So far what I have changed is the clip, as I don’t plan to spyderdrop this little guy.
The smooth compression lock permits a lot of other way to open it elegantly.
Also I have sanded the G10 to smooth it to my taste and keep my pocket lips healthy.
I keep the pivot area rough for the ergos.
Now the game is on, let see all this fuzz about that Maxamet steel !
Spyderco catalog’s sheet is here.

EDIT: Eventually I have gone back to the OEM hourglass clip in a Tip Down carry option.
Because it’s so fast to draw like a I do on my Millie and Paramillie 2.
The spyderdrop is so elegant and bound to the spyderhole: it works like a breeze.
Also I have starting to test the sharpness which is uncanny right our of the box.
I did not have that kind of result with its S30V bro.

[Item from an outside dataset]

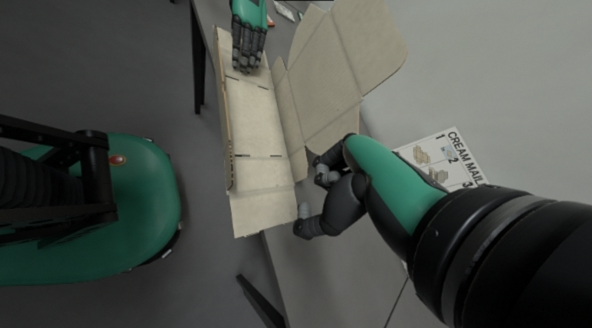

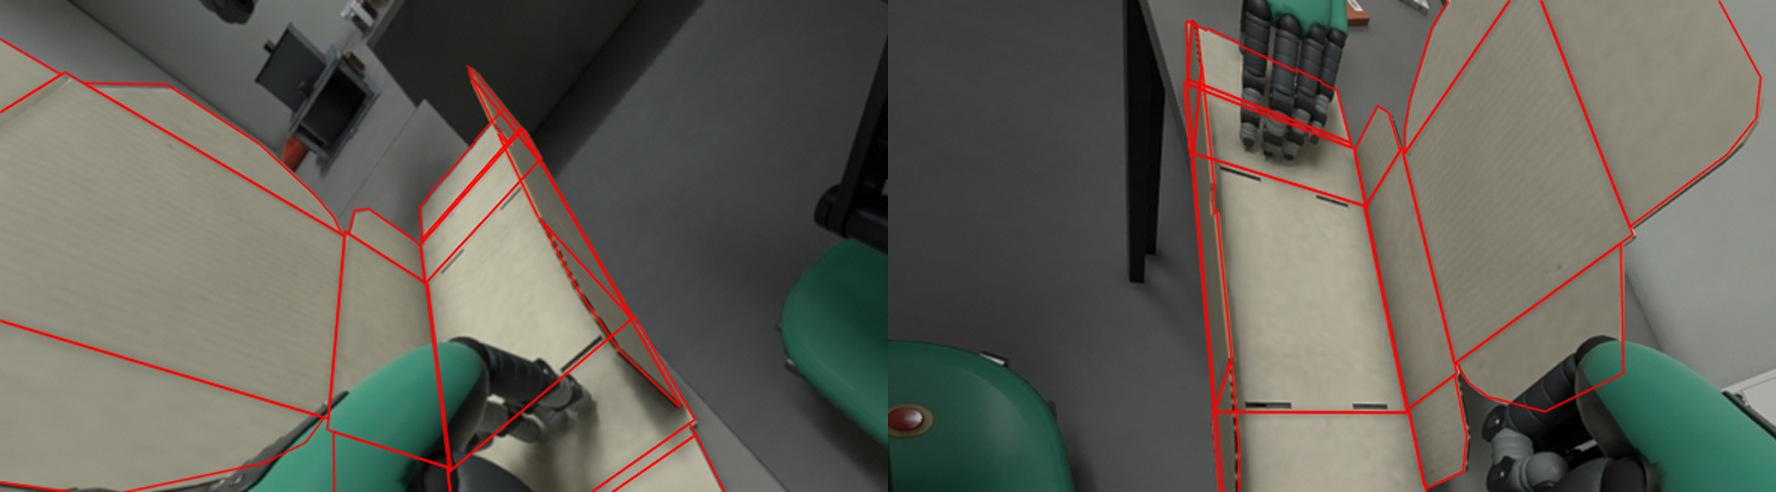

The Maxamet thin edge goes through the plastic bottle butt to make tagliatelle !! The edge is really hungry.

 

Also my previous review on the Para3 is here.

 

 

Between both knives there is a little difference. It is the sound of the mechanism.
The opening and locking on the S30V version will be a TAK.
When the opening of the Maxamet version will be a TIK.
The pitch of Mouser is much higher. Different alloys, different hardness produce different sounds.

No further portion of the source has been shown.